Sus labios se mostraban hambrientos, sus demandas eran claras. Tristan no podía resistirse. No lo intentó. Dos rápidos tirones y la camisola quedó suelta; metió un dedo entre los firmes pechos y bajó la fina tela. Luego, tomó posesión del regalo que ella le ofrecía. Sintió en su propia alma el profundo estremecimiento que la atravesó. Cerró la mano, ávidamente posesiva, y cuando a Leonora el corazón le dio un vuelco, el de Tristan lo siguió, sumergiéndose en una caldera de codiciosa y anhelante entrega, de sensual disfrute, de apreciación y de un naciente reconocimiento de mutuo deseo. Las manos y los labios alimentaban ese deseo, ávidos, incitantes. Embelesados.

De repente, se produjo un cambio. Tristan lo percibió y se sorprendió de encontrarse con que ya no estaba dirigiendo el juego. La creciente seguridad de Leonora, su interés y comprensión, daban poder a sus labios, guiaban el modo en que le respondía, las lentas y sensuales caricias de su lengua contra la de él, el seductor roce de sus dedos en el pelo, la abierta confianza, el modo decidido y fascinado en que se pegaba a su cuerpo, toda ella suaves extremidades y suave calor, bañándose en las llamas de una conflagración mutua que Tristan no había imaginado que compartiría nunca con una mujer inocente.

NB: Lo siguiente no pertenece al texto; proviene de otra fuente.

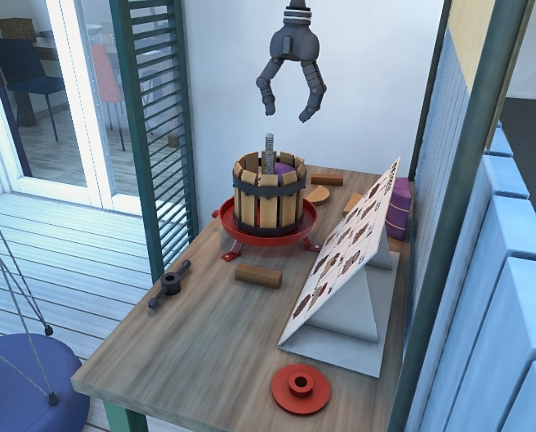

«Lujuria y una mujer virtuosa.»

El pensamiento resonó en su cerebro al mismo tiempo que ella llenaba sus sentidos. Era más de lo que había esperado, aunque también Tristan era distinto de lo que Leonora había pensado. Algo que iba más allá de su experiencia, igual que ella iba más allá de la de él. Las llamas entre los dos eran definitivas, reales, abrasadoras, despertaban pensamientos de pasión, de mayor intimidad, de satisfacción de ese deseo mutuo.

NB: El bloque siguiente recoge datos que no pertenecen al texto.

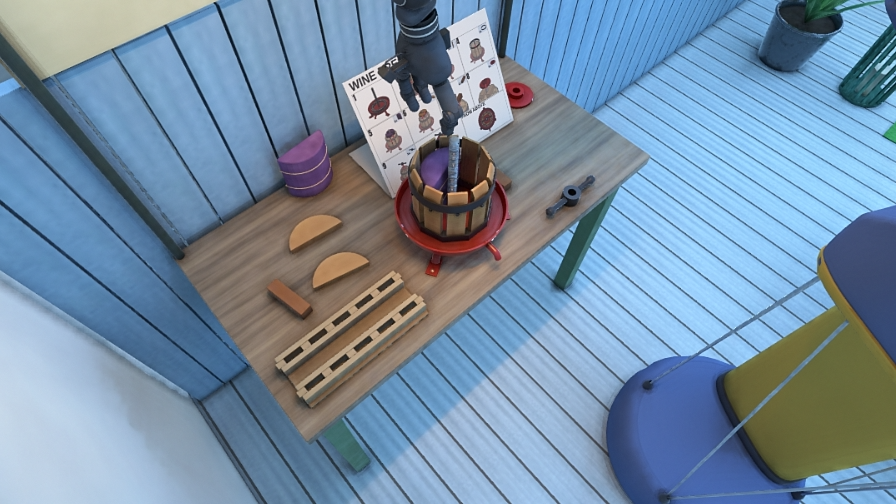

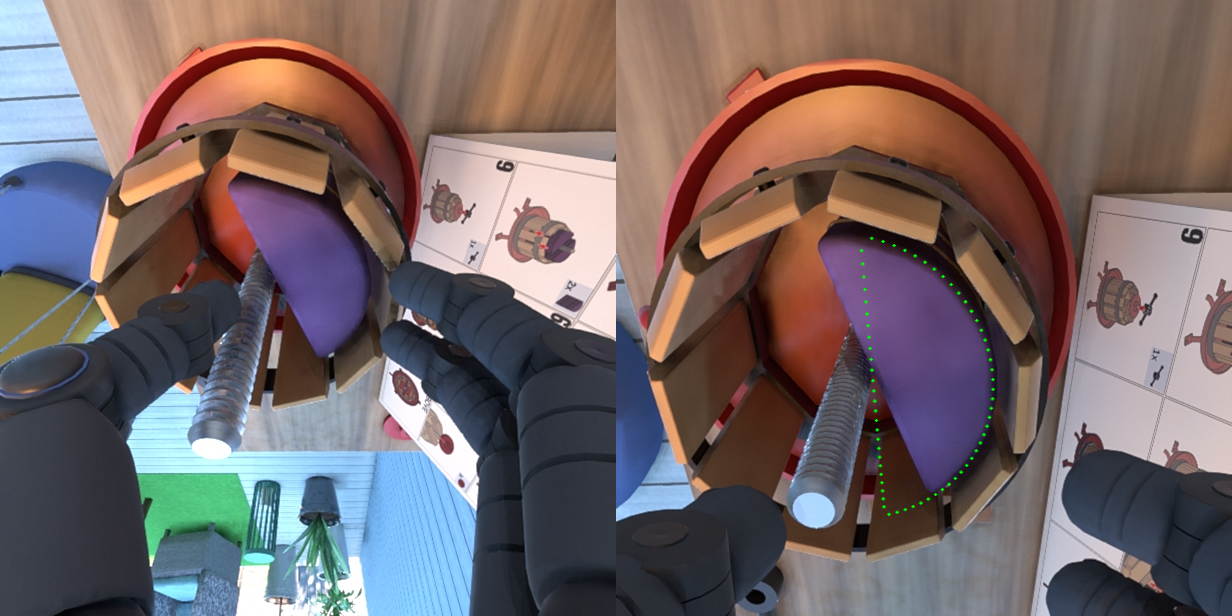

A Tristan no se le había ocurrido pensar que fueran a ir tan lejos tan pronto. No se arrepentía en absoluto, pero… Un instinto profundamente arraigado lo hizo retroceder, soltarla. Ralentizar las caricias, hacerlas más ligeras. Dejar que las llamas se redujeran poco a poco a un fuego lento.

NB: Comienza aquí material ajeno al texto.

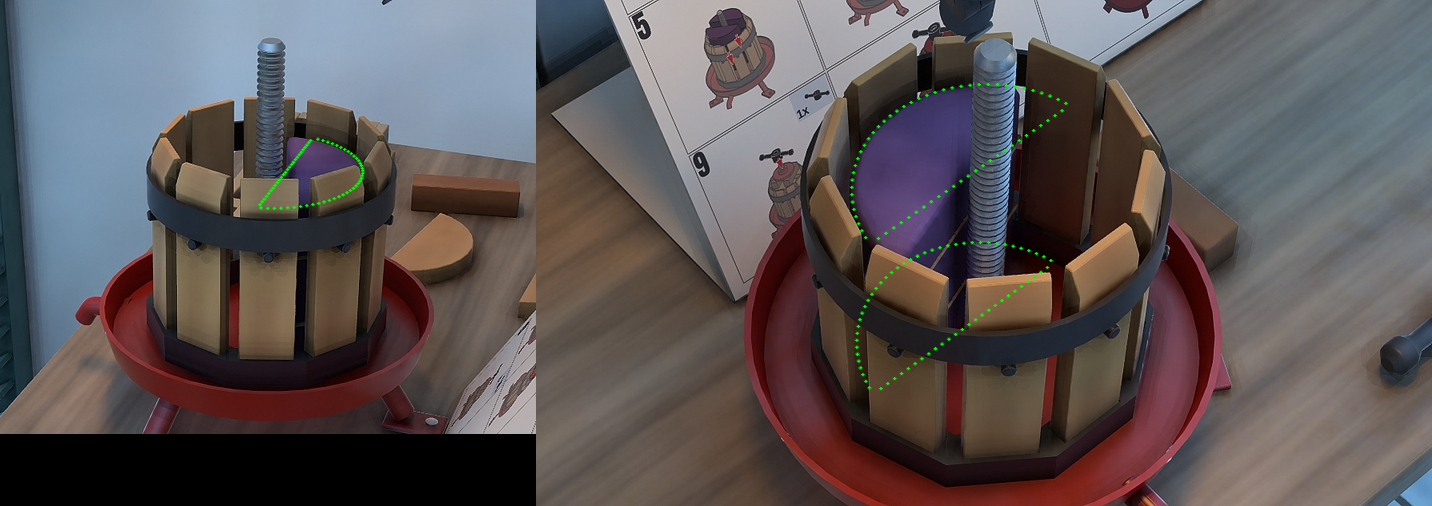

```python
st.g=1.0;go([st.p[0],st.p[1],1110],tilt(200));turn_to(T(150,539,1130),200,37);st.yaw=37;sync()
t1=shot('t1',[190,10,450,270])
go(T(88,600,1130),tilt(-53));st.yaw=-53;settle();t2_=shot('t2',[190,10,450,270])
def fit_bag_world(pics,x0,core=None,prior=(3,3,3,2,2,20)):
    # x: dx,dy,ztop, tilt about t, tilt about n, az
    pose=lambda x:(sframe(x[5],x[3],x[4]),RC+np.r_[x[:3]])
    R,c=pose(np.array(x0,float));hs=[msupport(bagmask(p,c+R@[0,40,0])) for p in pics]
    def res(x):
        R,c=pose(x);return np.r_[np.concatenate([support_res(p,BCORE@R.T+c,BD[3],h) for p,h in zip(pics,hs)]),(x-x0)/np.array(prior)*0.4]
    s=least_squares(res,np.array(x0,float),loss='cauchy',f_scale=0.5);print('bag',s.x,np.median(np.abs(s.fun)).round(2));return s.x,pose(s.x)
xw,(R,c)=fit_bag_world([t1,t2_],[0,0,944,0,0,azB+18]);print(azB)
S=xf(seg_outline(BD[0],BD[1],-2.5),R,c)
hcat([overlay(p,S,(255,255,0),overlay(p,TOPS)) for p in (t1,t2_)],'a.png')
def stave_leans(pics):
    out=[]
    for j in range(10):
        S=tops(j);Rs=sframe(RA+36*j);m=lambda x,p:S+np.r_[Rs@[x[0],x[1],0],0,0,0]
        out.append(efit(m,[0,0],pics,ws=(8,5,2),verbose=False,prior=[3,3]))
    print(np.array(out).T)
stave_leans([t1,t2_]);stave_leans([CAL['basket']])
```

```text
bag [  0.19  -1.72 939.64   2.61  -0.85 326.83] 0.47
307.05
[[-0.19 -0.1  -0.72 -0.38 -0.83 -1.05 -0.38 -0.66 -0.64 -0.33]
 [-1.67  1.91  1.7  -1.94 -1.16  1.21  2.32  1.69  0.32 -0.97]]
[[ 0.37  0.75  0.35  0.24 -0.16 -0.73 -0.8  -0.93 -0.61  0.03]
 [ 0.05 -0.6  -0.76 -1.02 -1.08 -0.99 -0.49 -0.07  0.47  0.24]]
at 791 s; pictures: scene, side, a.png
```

La miró a los ojos. Vio cómo se alzaban las pestañas y luego se encontró con aquella mirada clara y asombrosamente azul. No vio en ella conmoción, ni el más mínimo rastro de retirada o aturullamiento, sino un interés recién despertado. Una pregunta.

Y ahora ¿qué?

Él lo sabía, pero ése todavía no era el momento de explorar semejante posibilidad. Recordó dónde estaban, cuál era su misión. Sintió cómo su rostro se endurecía.